Archive for the 'ibm' Category

What makes a good technical manager?

Is it possible to engineer the perfect boss? Google was up to the task and found data that will forever change the keys to getting promoted.

A few people posted, quoted and retweeted this INC. Article on my social media streams. The “Eight Habits of Highly Effective Google Managers.” is a good list and set of checkpoints.

For me though, as longtime readers will know, I’ve long been a believer in the non-technical manager, most of my best managers and executives were managers first and technical second. On one post on Facebook it summed it up as:

A good company employs managers to manage the company for employees, and employees for the company.

If the company doesn’t have senior technical non-manager positions and technicians are becoming managers to get promoted, you and the managers are at the wrong company in the first place.

I’d tried being a teamlead very early on in my career, it wasn’t good for me or the team, but then I was just 25-years old. Later on, not being a manager became a source of pride, making it through the corporate ranks at IBM without ever being a manager. My mentoring/career presentation has it on slide-2 and slide-10.

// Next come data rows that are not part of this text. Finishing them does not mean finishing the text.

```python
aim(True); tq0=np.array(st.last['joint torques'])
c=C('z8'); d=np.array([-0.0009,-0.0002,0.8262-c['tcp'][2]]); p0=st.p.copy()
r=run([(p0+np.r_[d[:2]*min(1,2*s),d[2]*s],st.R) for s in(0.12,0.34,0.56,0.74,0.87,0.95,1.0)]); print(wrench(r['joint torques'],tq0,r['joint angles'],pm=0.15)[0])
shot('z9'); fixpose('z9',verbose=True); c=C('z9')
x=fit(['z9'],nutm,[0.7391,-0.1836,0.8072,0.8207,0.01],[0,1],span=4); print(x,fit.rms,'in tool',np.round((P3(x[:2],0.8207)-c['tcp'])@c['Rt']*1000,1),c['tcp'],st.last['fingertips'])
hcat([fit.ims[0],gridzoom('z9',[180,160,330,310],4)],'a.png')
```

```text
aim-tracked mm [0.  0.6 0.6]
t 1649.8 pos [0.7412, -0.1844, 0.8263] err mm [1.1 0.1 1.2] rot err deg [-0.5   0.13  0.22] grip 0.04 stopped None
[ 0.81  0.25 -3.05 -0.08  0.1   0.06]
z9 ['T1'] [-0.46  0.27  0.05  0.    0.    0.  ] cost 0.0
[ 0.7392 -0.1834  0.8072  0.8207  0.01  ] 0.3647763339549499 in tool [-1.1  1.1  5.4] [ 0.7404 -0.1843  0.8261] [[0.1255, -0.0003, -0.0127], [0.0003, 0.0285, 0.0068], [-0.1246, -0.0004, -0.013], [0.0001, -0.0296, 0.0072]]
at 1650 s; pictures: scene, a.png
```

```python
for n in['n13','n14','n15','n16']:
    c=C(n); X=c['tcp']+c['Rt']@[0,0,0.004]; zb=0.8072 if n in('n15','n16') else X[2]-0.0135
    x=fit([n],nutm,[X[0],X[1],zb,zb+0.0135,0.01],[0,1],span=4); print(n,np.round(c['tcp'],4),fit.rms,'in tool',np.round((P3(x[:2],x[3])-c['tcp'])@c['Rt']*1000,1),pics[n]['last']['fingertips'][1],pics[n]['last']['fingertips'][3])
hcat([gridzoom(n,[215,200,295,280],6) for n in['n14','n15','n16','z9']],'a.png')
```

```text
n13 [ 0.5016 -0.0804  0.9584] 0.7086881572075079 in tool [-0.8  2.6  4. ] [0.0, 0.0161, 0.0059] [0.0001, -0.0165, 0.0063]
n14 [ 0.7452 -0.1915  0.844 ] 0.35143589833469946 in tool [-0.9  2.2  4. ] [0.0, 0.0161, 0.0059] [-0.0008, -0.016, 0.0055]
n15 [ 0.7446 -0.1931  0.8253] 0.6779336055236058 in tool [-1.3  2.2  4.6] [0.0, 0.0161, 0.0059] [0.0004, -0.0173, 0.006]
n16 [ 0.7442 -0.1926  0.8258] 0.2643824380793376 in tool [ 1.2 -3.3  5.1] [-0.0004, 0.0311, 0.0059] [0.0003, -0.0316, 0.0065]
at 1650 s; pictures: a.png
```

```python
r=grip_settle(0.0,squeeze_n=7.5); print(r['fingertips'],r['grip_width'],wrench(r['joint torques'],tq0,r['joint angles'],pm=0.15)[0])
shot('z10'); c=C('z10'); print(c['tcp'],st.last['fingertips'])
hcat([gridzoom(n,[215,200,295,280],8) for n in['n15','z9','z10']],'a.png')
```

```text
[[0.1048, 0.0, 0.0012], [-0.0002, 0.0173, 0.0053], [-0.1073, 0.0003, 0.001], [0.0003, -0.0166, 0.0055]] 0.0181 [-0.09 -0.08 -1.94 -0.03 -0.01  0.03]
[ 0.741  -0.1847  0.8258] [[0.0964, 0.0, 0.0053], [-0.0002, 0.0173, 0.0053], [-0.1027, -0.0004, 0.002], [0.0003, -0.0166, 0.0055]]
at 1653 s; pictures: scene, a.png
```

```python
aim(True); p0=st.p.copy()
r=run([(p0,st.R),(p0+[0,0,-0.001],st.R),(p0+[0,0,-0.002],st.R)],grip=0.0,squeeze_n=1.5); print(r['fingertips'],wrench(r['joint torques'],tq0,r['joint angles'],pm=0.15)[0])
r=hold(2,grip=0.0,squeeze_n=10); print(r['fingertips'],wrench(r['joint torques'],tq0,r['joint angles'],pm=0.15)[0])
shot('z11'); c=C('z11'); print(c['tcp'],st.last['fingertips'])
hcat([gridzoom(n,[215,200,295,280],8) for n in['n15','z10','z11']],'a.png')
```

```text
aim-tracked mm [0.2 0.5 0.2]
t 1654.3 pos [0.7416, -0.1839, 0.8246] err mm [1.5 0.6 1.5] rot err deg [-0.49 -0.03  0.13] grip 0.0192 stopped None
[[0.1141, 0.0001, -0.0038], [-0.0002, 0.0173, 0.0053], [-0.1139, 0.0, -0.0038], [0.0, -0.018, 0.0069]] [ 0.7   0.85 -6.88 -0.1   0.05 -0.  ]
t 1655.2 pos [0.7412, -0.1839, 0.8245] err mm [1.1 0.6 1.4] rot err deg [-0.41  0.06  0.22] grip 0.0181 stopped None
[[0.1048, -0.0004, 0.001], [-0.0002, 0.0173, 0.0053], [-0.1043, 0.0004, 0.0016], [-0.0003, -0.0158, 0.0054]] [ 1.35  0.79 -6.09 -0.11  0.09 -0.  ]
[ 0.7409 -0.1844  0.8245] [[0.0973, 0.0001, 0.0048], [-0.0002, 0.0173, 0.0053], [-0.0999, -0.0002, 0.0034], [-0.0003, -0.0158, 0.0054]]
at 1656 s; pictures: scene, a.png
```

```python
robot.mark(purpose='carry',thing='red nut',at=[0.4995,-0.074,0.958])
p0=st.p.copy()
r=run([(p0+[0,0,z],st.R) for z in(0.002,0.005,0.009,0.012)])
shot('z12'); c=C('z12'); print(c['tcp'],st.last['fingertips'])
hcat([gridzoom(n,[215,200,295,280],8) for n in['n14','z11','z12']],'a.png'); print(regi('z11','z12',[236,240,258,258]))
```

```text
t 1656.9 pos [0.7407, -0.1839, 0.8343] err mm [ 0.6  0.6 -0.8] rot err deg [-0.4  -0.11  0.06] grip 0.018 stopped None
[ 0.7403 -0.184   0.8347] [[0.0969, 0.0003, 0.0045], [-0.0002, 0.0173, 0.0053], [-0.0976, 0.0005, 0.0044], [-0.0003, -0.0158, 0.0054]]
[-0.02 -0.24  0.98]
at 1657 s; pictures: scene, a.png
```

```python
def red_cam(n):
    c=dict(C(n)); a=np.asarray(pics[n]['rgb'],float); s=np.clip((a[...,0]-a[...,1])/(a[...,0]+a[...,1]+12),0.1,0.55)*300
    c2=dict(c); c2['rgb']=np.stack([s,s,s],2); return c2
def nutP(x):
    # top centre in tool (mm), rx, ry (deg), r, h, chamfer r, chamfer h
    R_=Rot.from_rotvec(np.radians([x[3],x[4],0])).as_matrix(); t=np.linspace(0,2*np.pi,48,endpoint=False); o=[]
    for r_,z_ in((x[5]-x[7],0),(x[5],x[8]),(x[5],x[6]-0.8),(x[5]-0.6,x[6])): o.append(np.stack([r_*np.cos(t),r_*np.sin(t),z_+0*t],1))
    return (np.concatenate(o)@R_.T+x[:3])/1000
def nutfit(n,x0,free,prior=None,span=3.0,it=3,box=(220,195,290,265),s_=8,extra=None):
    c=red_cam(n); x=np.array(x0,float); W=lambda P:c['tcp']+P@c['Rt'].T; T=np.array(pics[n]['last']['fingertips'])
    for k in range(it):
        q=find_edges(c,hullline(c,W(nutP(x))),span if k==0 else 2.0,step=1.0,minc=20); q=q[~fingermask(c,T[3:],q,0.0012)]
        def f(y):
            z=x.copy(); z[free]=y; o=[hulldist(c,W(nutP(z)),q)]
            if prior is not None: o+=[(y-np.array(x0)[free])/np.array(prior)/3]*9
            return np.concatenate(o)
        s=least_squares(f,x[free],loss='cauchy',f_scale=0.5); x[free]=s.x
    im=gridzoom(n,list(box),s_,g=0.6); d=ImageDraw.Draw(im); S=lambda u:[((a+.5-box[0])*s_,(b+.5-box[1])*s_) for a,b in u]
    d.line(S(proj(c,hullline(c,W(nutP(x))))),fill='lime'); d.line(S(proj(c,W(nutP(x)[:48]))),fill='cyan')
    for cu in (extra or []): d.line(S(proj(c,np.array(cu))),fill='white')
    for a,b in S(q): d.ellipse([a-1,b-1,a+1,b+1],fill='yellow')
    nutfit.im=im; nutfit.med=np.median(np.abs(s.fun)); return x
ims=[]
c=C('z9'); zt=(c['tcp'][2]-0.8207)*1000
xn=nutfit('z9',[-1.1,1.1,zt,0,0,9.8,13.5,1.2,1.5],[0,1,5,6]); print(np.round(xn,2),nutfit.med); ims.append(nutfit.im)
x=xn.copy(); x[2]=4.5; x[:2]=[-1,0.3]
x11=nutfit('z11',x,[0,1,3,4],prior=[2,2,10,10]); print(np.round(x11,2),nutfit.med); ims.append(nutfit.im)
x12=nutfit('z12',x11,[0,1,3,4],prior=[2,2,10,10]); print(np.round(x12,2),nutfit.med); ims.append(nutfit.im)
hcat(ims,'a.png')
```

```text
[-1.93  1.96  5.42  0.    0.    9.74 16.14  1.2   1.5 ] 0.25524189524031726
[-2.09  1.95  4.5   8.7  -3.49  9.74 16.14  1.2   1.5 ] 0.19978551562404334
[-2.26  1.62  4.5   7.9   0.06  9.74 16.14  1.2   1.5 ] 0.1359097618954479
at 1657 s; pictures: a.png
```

These days I think I’d be a good manager, my patience has certainly improved, I’ve achieved everything and more, that I set out to do, and while I’m still technical, I know my boundaries and wouldn’t want to cross them.

Mainframe Assembler Language 2.0

Those that still follow my blog from my days working in the IBM mainframe arena might be interested in the following.

One of the stalwarts of software at IBM, and self described grand poobar of High Level Assembler, John R. Ehrman has a 1300-page 2.0 version of his book “Assembler Language Programming for IBM System z™ Servers ” and it’s available in PDF form here. There are a wealth of other assembler resources that John has contributed here on ibm.com

(My) Influential Women in Tech

Taking some time out of work in the technical, software, computer industry has been really helpful to give my brain time to sift through the required, the necessary, the nice, and the pointless things that I’ve been involved in over 41-years in technology.

international-womens-day-logo1[1]Given that today is International Women’s Day 2016 and numerous tweets have flown by celebrating women, and given the people I follow, many women in Technology. I thought I’d take a minute to note some of the great women in Tech I had the opportunity to work with.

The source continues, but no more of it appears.